A new aerogel shows potential for clean hydrogen production

Researchers have developed an aerogel photocatalyst that could offer a new clean method for producing hydrogen fuel

Spotted: Aerogels are solid materials with extremely low density. They are typically produced by removing the liquid component from a conventional gel. This gives them the structural properties of a solid while remaining 97 per cent air. They are commonly used in insulation, for oil spill clean-up, and to capture space dust – among other uses. Now, researchers at ETH Zurich’s Laboratory for Multifunctional Materials have devised an aerogel that can help with hydrogen production.

The researchers have previously been working with aerogels composed of nanoparticles of the crystalline semiconductor titanium dioxide (TiO2). These aerogels are used as photocatalysts, to accelerate chemical reactions with the aid of sunlight. One such reaction is the production of hydrogen. But a key disadvantage of TiO2 is that it only absorbs UV light – which only makes up around 5 per cent of the spectrum.

To create an aerogel photocatalyst that absorbs a wider range of the spectrum, doctoral student Junggou Kwon came up with the idea of doping the TiO2 nanoparticles with nitrogen.
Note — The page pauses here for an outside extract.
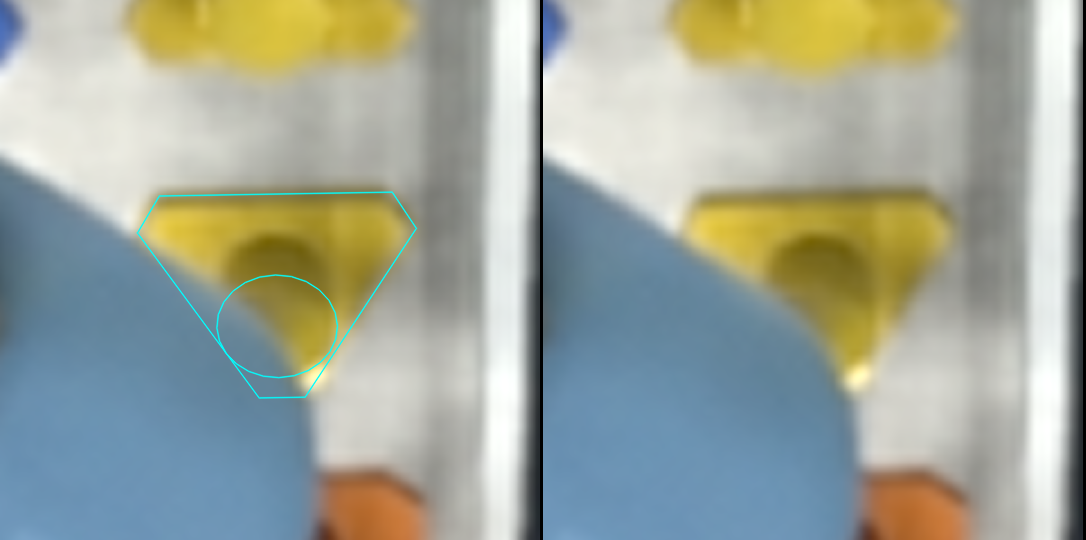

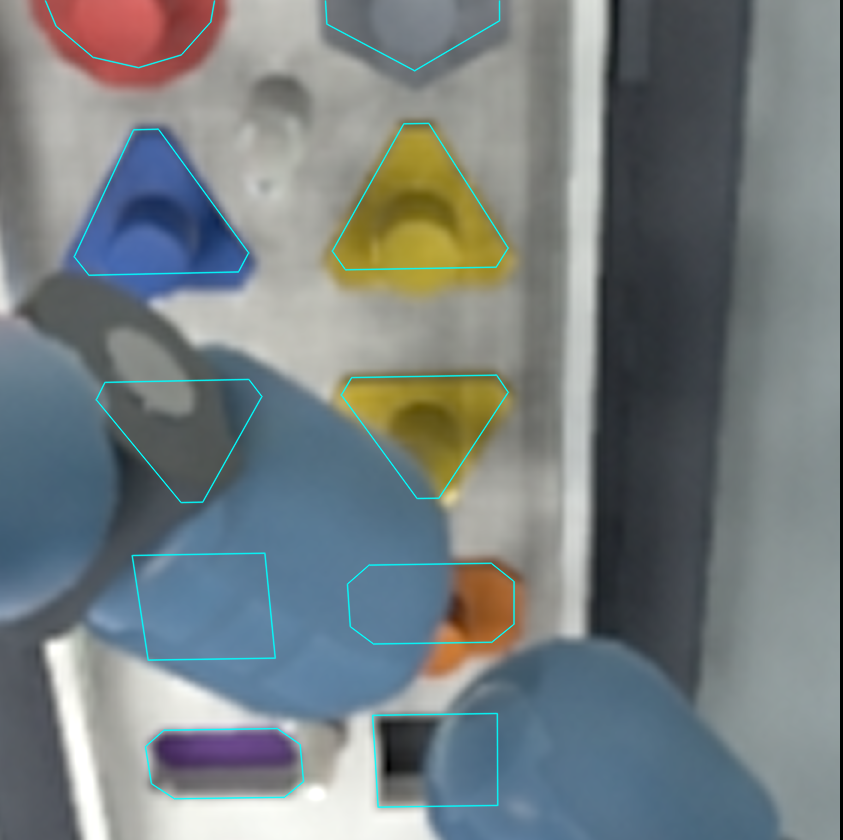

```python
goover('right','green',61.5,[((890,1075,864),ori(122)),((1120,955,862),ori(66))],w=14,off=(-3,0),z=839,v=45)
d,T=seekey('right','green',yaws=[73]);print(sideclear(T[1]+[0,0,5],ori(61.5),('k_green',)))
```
This replaced individual oxygen atoms with nitrogen atoms, absorbing a greater range of light while keeping the aerogel’s porous structure intact.

Kwon then made further changes to the aerogel, including adding small amounts of palladium—a noble gas—and infusing it with ammonia gas.

Hydrogen is important as it can be used as a fuel for applications such as vehicles and boilers. Hydrogen fuel releases only water at point of use. However, at present, most of the world’s hydrogen is derived from natural gas—a fossil fuel—in a very carbon intensive process. The race is therefore on to scale up more sustainable hydrogen production processes.

The first aerogel was created in 1931, from silica. Since that time, these amazing materials have found a large number of new uses. In addition to their use in insulation and space research, we have seen them used in a number of innovations, including in solar-powered medical sterilisation and solar-powered desalination pumps for communities that lack electricity.